No fim, foco minhas energias em não esquecer todas aquelas sensações. Com certeza há muito mais do que eu imaginava... Mas não há respostas... Em canto algum! É como se eu fosse a última pessoa a saber de tudo e, sempre, por intermédio próprio. Não olho a janela com medo de encontrar aquela figura sinistra pronta para tirar a alma de meu corpo sem uma mísera palavra. A viagem toda me parece mais longa do que o normal, mas lá está a casa de tia Marjorie, tão linda quanto aconchegante.

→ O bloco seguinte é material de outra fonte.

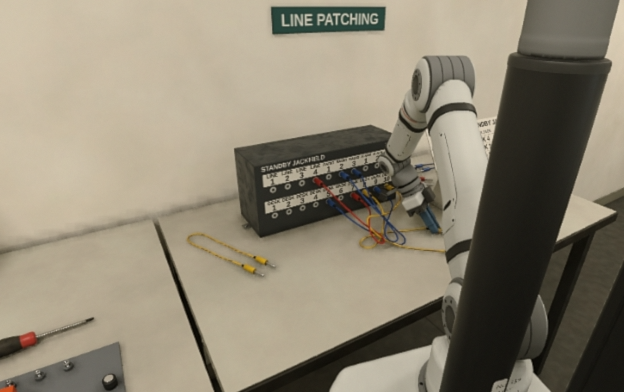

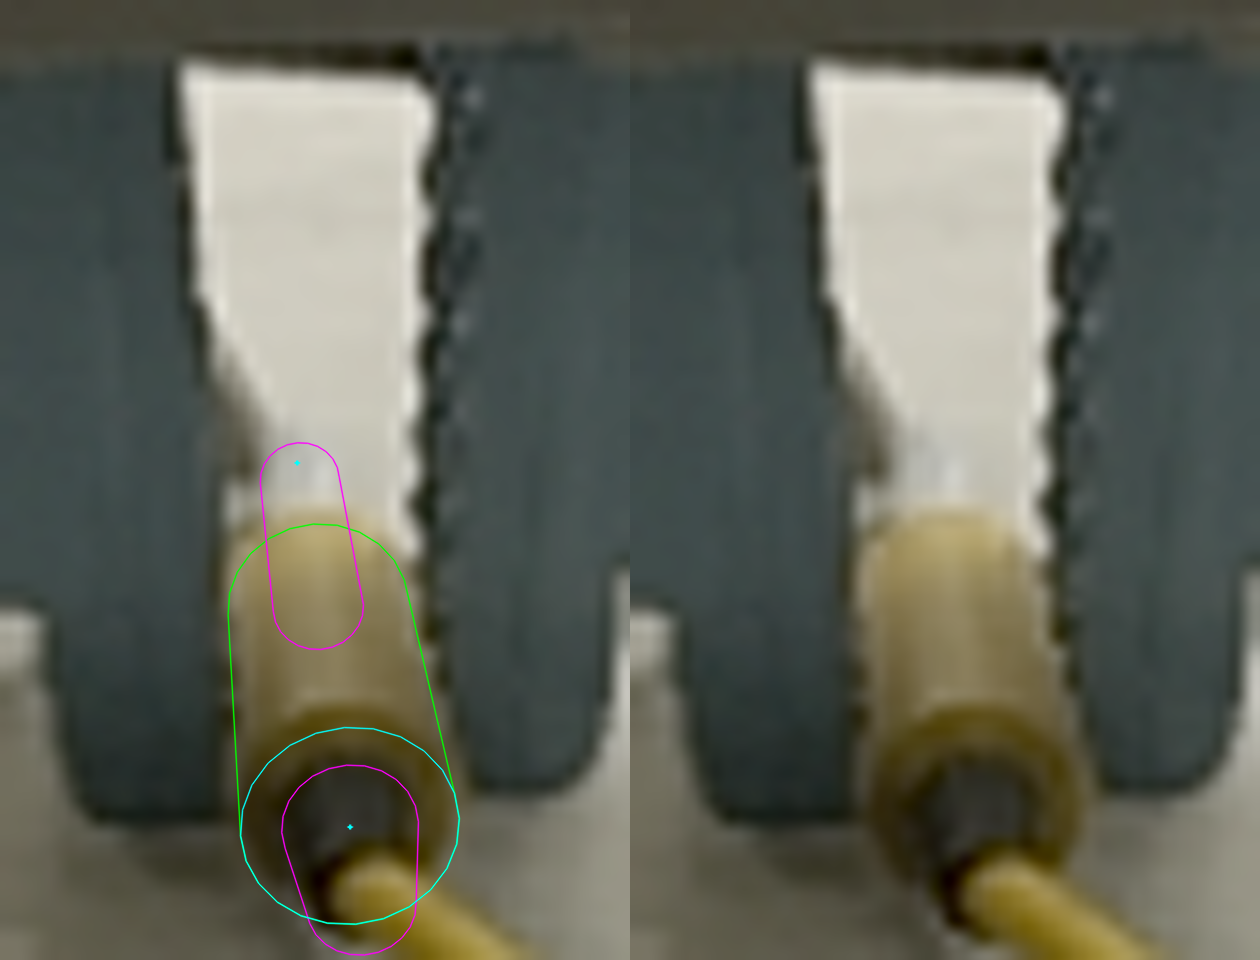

Enquanto estou pegando a máquina e os saltos, sinto o motorista observando-me pelo retrovisor.

- Eles foram covardes de te abordar no outono. Eu sabia que estavam te seguindo, principalmente quando você faz tão pouco caso do livro que ele te deu. - sua voz sai firme assim que fecho a porta traseira.

- Mas o quê? - o carro dá partida antes que eu assimile sua fala.

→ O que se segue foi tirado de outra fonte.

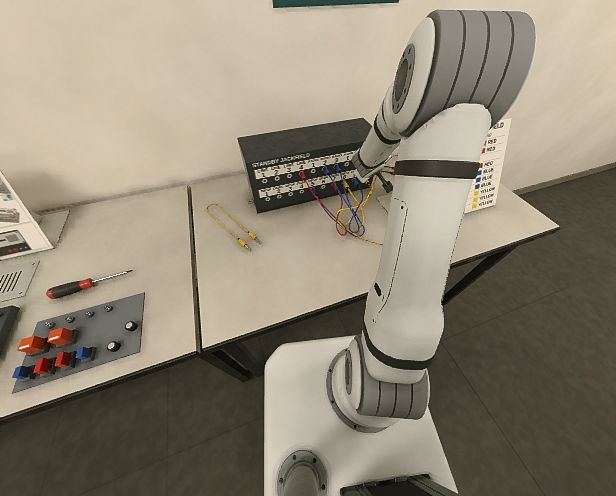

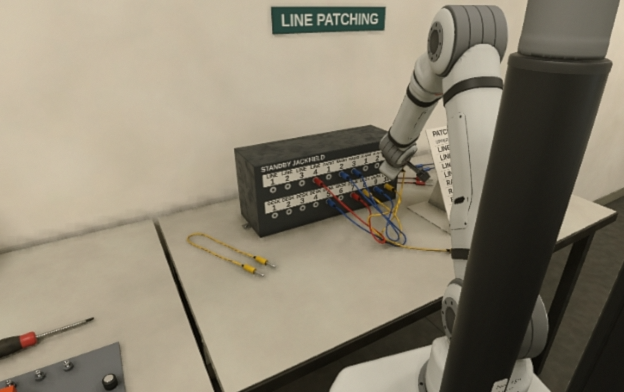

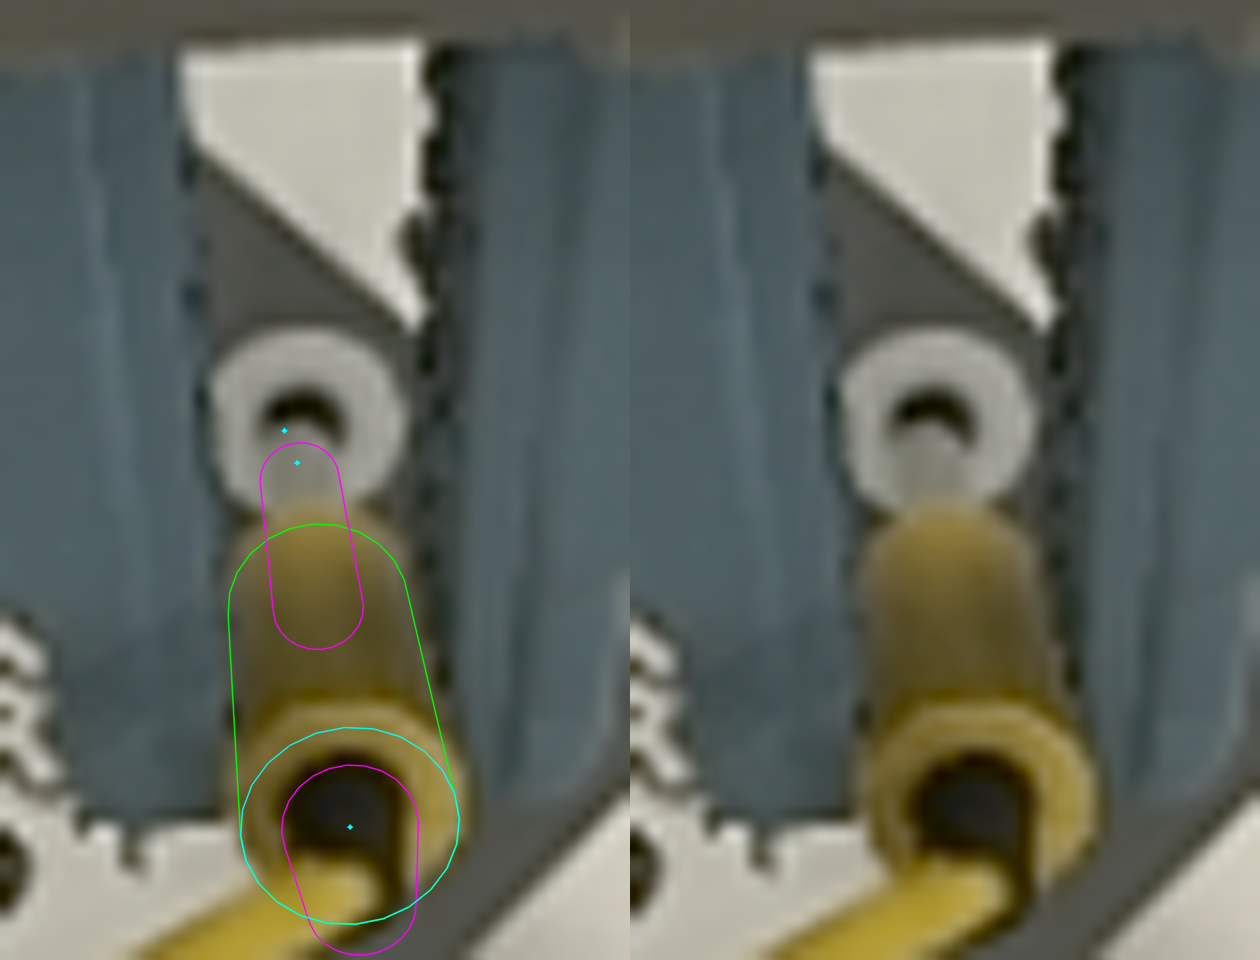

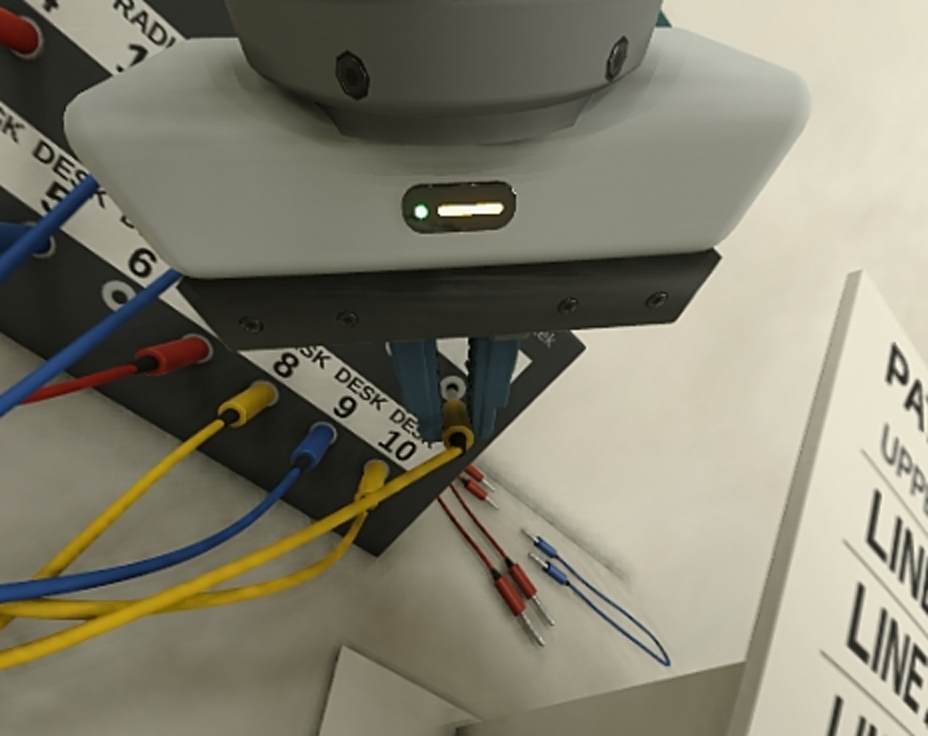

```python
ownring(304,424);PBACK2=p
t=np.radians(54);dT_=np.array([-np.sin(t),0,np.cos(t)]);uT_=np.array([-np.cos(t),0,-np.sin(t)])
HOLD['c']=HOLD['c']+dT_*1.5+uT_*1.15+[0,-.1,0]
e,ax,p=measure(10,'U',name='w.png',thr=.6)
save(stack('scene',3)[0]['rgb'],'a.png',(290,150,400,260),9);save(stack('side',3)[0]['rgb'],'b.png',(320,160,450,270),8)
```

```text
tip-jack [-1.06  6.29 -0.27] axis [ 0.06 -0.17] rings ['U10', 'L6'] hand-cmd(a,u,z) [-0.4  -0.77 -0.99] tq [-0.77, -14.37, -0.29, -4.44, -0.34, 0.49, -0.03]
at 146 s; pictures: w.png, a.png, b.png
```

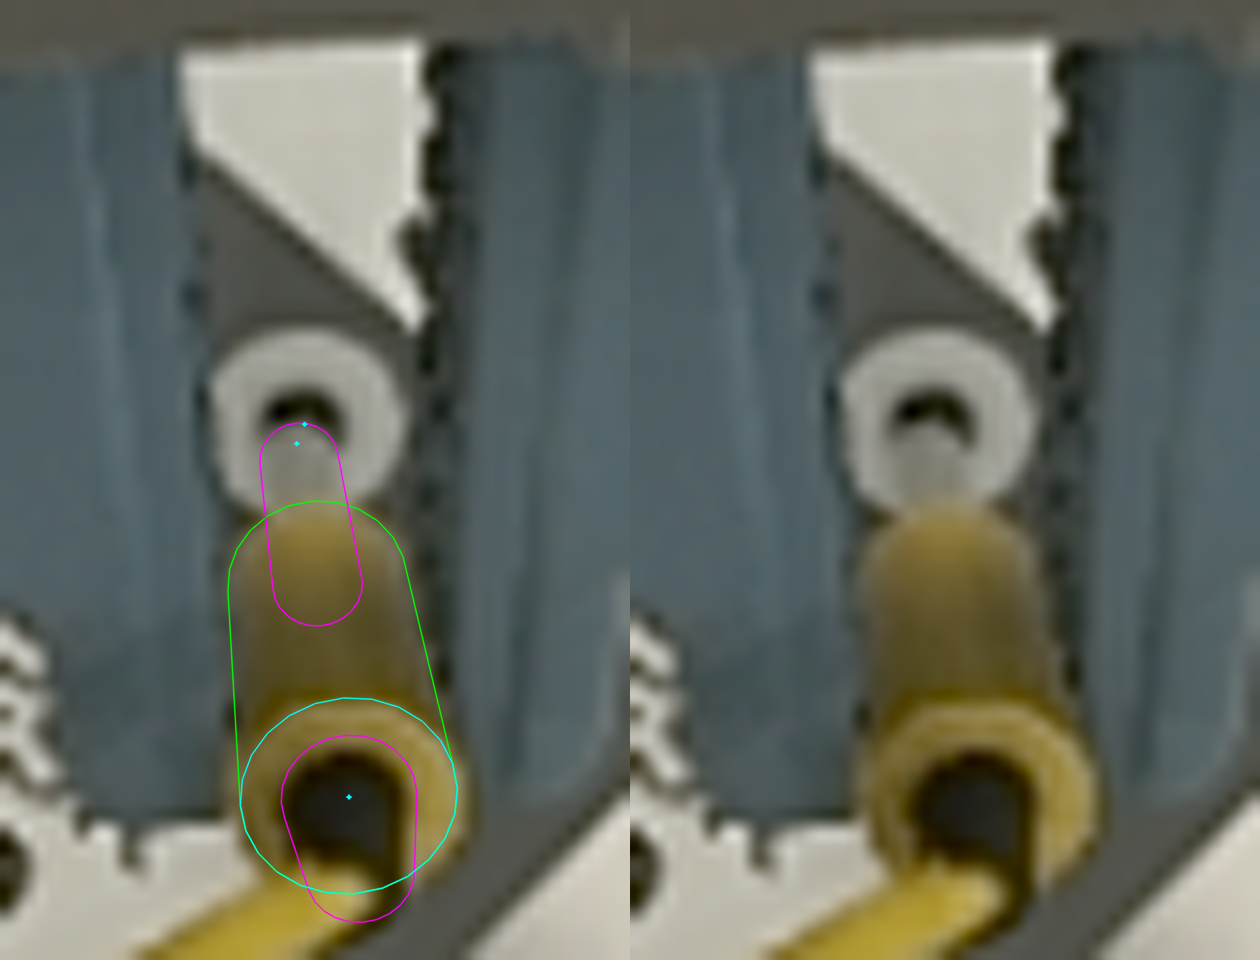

Quando esvazio as mãos, procuro freneticamente o nome do motorista no aplicativo, entretanto não o encontro. É como se ele nunca tivesse existido... O que aconteceu no meu condomínio de verdade? Quem era aquele homem? Passo para o papel tudo que me aconteceu e as palavras exatamente como me foram ditas. A única pista de que aquelas horas não foram apenas um delírio confuso é a bala que ainda mastigo. Já cansada de tantos questionamentos sem resposta e interrogações sem fim, ponho-me a trabalhar nos uniformes com Bordô ao meu lado.

De algum jeito, eu tenho certeza de algumas coisas: a falta de calma não me levará a lugar nenhum; o motorista, querendo ou não, vai voltar a entrar em contato comigo; e eu fui tola ao pensar que era a única pessoa estranha do mundo. Há muito a ser descoberto por mim e, talvez, por outras pessoas. De qualquer maneira, o tempo irá cantar seus segredos no meu ouvido. Afinal, se eu não sou a única, os outros "únicos" chegarão até mim mais cedo ou mais tarde. O que me resta? Viver nos respingos escassos da normalidade em que me encontro.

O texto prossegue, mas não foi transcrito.